As an implementation manner in this embodiment, the crushing assembly 8 includes a first connecting pipe 81, the first connecting pipe 81 is installed on the rotating frame 4 at equal angular distribution, the top of the first connecting pipe 81 is connected with a crushing box 82, a filter screen 83 is installed at the top of the first connecting pipe 81, a rotation shaft 84 is installed in the middle of the crushing box 82, the rotation shaft 84 penetrates through the crushing box 82, the input end of the rotation shaft 84 is connected with the driving motor 10, a crushing knife 85 is installed at equal angular distribution on the surface of the rotation shaft 84, a scraper 86 is connected at the bottom of the crushing knife 85, a rotary installation pipe 87 is connected at the bottom of the first connecting pipe 81, and the rotary installation pipe 87 penetrates through the rotating frame 4.
In this embodiment, the first connecting pipe 81 is installed vertically to the top of the rotating frame 4, the rotating shaft 84 is installed vertically to the bottom surface of the crushing box 82, the crushing box 82 is installed below the storage box 79, the crushing knife 85 is provided with a crushing acute angle, the crushing knife 85 is made of wear-resistant materials, the wear resistance of the scraping plate 86 is improved, the scraping plate 86 is made of rubber materials, the rotating installation pipe 87 is communicated with the first connecting pipe 81, and the stability of material injection is improved.

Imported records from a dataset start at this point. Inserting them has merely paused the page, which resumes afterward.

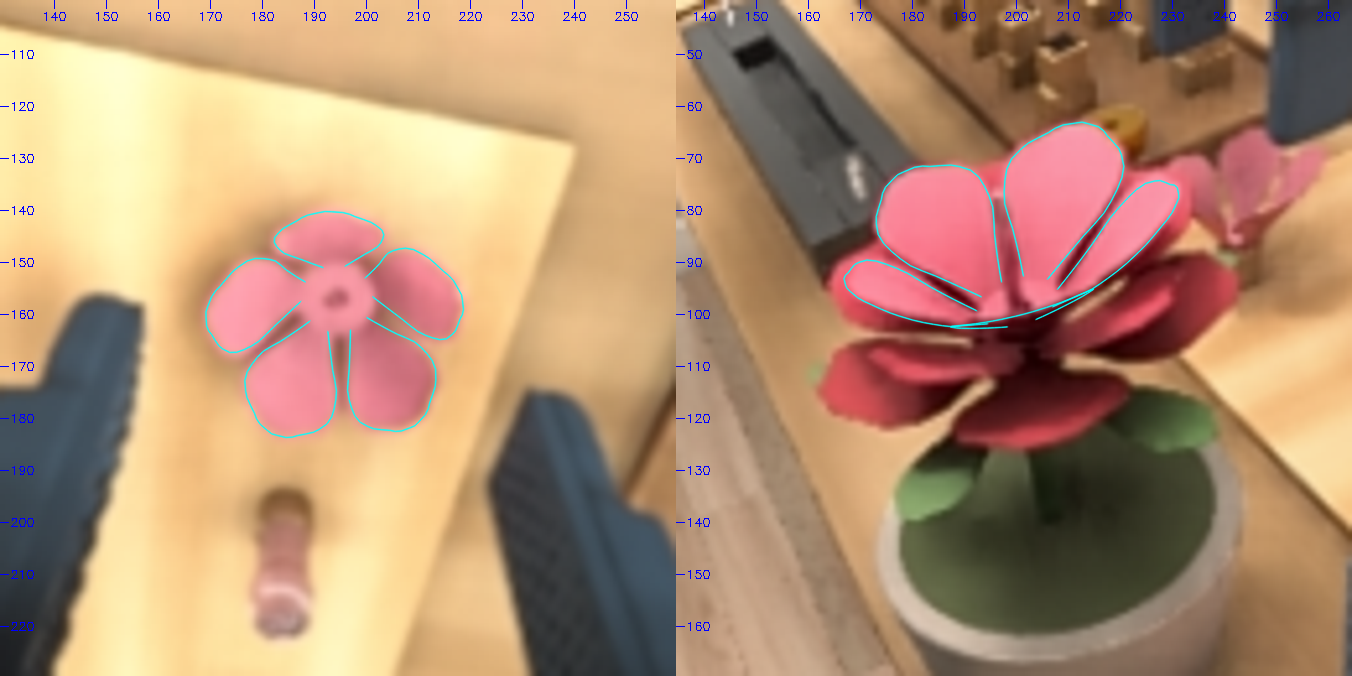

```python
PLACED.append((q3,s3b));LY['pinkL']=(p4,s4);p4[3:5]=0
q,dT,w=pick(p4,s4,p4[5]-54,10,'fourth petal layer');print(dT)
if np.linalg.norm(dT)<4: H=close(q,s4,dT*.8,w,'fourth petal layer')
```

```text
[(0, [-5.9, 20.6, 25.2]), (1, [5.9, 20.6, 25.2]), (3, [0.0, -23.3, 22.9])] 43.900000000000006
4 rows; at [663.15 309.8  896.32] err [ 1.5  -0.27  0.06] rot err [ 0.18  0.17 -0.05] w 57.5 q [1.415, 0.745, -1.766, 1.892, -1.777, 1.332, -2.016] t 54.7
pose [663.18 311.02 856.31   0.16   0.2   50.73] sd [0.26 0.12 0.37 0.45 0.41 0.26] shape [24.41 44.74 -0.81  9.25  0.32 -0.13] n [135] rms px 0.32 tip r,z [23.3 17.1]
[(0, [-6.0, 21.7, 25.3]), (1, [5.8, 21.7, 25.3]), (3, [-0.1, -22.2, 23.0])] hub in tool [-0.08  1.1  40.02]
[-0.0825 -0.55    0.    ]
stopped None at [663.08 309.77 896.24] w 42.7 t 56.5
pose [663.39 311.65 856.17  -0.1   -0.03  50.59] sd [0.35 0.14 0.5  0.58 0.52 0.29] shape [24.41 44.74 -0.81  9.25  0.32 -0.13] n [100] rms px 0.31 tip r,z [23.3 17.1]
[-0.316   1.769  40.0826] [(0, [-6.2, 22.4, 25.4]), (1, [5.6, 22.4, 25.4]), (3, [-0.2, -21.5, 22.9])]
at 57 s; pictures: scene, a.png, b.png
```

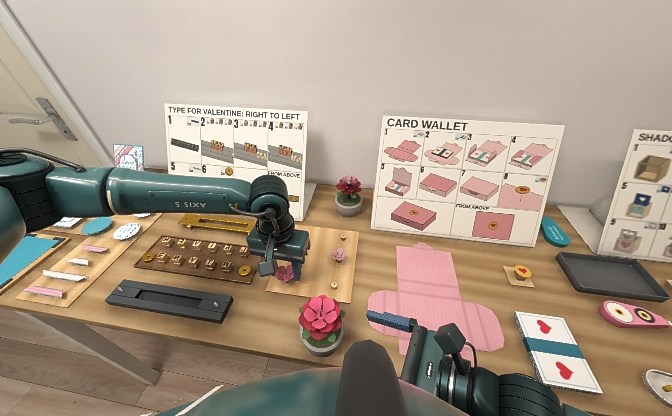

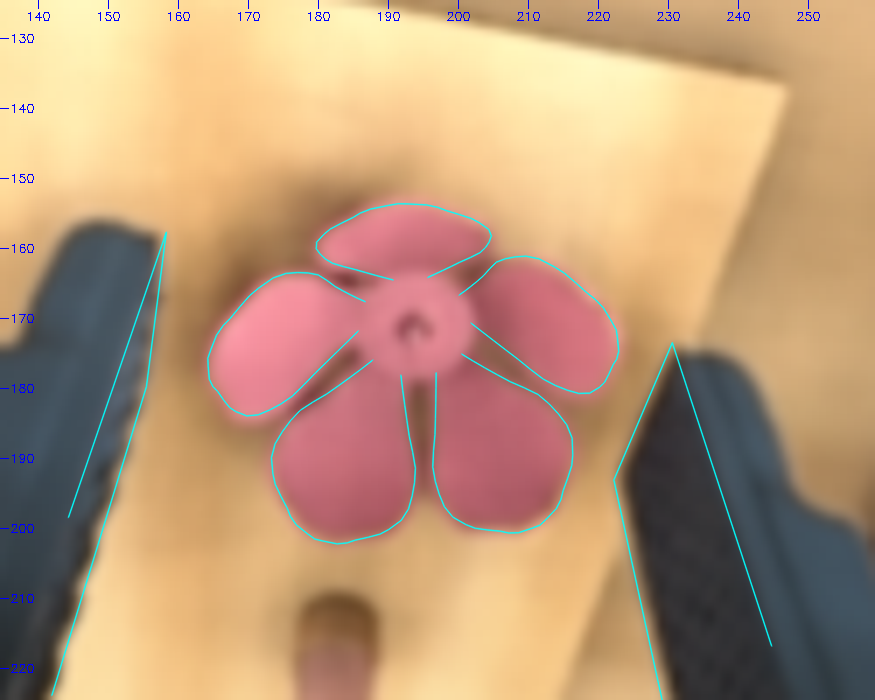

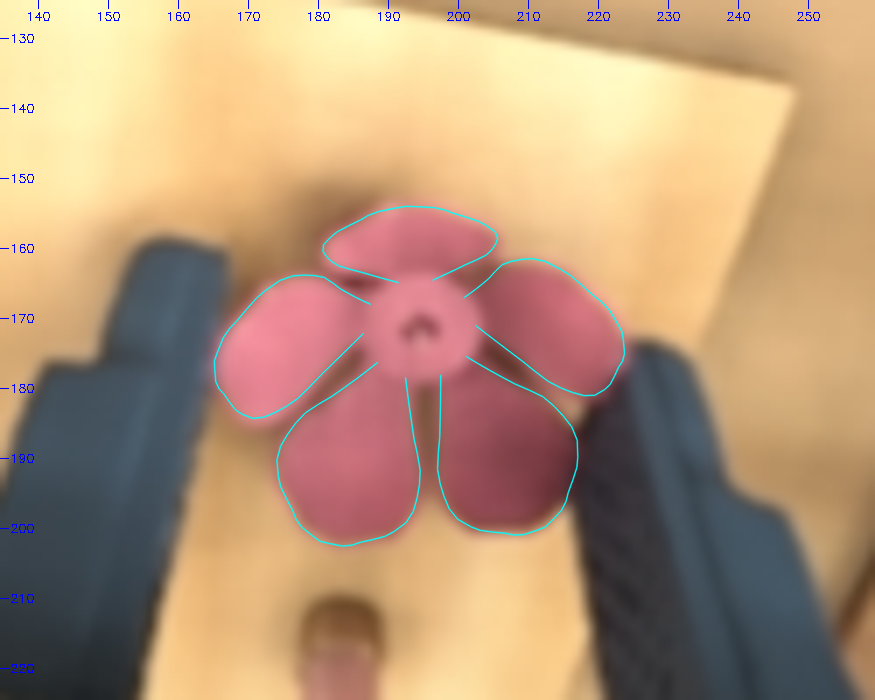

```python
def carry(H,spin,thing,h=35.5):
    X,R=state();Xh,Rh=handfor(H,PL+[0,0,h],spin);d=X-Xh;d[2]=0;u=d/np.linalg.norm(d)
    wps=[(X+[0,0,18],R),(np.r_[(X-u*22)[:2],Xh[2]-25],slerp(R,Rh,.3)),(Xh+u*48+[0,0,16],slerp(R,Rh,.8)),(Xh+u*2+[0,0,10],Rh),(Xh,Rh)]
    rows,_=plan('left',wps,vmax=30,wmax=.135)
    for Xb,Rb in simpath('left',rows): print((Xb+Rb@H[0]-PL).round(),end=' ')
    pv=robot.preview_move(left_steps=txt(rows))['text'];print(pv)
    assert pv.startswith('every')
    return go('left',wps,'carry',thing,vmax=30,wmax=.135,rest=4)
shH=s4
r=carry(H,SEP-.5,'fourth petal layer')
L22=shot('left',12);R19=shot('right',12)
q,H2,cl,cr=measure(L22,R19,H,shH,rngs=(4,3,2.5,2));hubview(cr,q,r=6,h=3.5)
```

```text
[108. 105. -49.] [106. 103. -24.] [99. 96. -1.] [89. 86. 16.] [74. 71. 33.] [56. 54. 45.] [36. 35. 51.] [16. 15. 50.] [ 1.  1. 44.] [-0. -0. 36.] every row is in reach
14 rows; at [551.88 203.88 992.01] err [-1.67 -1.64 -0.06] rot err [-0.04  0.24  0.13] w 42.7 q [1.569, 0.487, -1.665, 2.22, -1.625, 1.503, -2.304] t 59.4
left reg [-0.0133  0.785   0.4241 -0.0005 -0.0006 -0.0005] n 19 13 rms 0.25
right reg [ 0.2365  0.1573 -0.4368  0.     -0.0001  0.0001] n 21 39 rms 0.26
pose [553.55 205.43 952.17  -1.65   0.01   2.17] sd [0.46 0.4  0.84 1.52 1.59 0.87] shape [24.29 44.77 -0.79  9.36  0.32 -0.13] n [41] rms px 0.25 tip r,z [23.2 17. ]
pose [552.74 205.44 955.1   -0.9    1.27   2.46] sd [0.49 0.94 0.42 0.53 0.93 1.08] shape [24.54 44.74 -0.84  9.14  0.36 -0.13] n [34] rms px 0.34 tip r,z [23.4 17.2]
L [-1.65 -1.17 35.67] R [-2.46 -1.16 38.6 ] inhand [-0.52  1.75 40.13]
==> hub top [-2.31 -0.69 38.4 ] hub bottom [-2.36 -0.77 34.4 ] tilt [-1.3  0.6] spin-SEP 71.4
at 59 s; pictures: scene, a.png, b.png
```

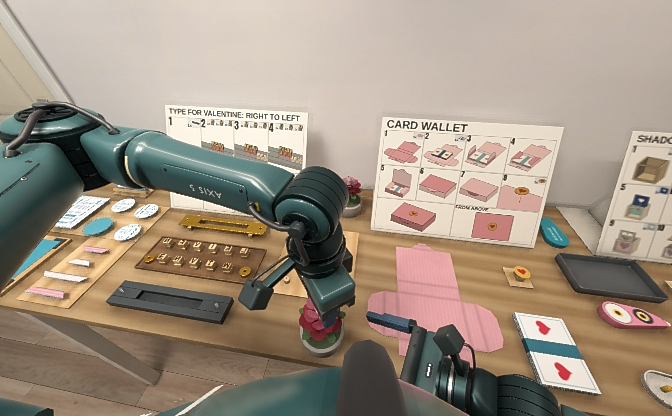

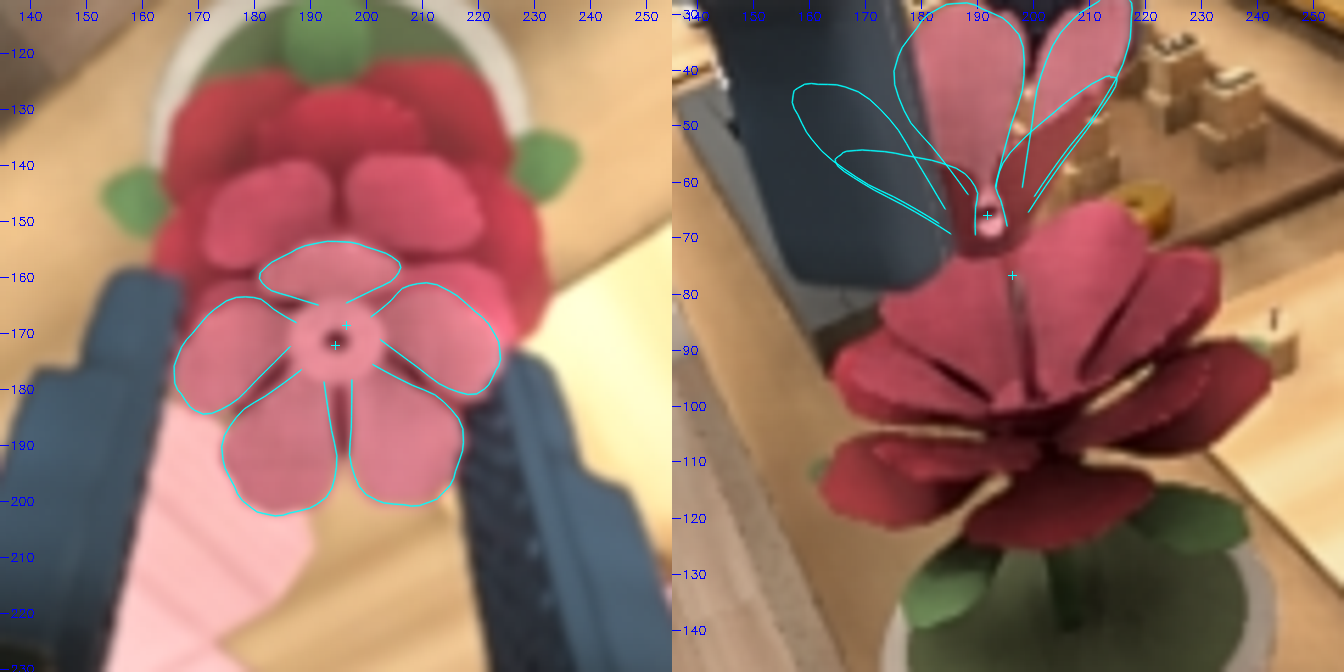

As an implementation manner in this embodiment, the stirring assembly 9 includes a first gear 91, the first gear 91 is installed at the bottom of the rotating frame 4, the first gear 91 is meshed with a second gear 92, the second gear 92 is sleeved outside the rotating installation tube 87, the bottom of the first gear 91 is connected with a mounting plate 930, the bottom of the rotating installation tube 87 is connected with an upper cover plate 93, the bottom of the upper cover plate 93 is connected with a contact cylinder 94, contact holes 940 are equidistantly distributed on the surface of the contact cylinder 94, the contact holes 940 are uniformly distributed on the surface of the contact cylinder 94, paddles 95 are uniformly distributed on the inner side of the contact cylinder 94, the paddles 95 are uniformly distributed on the inner wall of the contact cylinder 94, connecting pipes two 96 are uniformly distributed on the mounting plate 930, the connecting pipes two 96 penetrate through the upper cover plate 93, the ends of the connecting pipes two 96 are connected with spray heads 97, the connecting pipes two 96 are mutually connected with the ozone generator 11 through air pipes 98, and the air pipes 98 penetrate the reaction tank body 2,
In this embodiment, the first gear 91 and the second gear 92 are installed on the same plane, so as to improve the running stability of the device, the contact cylinder 94 is in an octagonal star shape, the contact effect of the contact cylinder 94 and the wastewater to be treated is improved, the spray head 97 is installed above the paddle 95, the triggering stability of the device is improved, the spray head 97 is installed at the position, close to the upper cover plate 93, inside the contact cylinder 94, and the air pipe 98 uses a hose.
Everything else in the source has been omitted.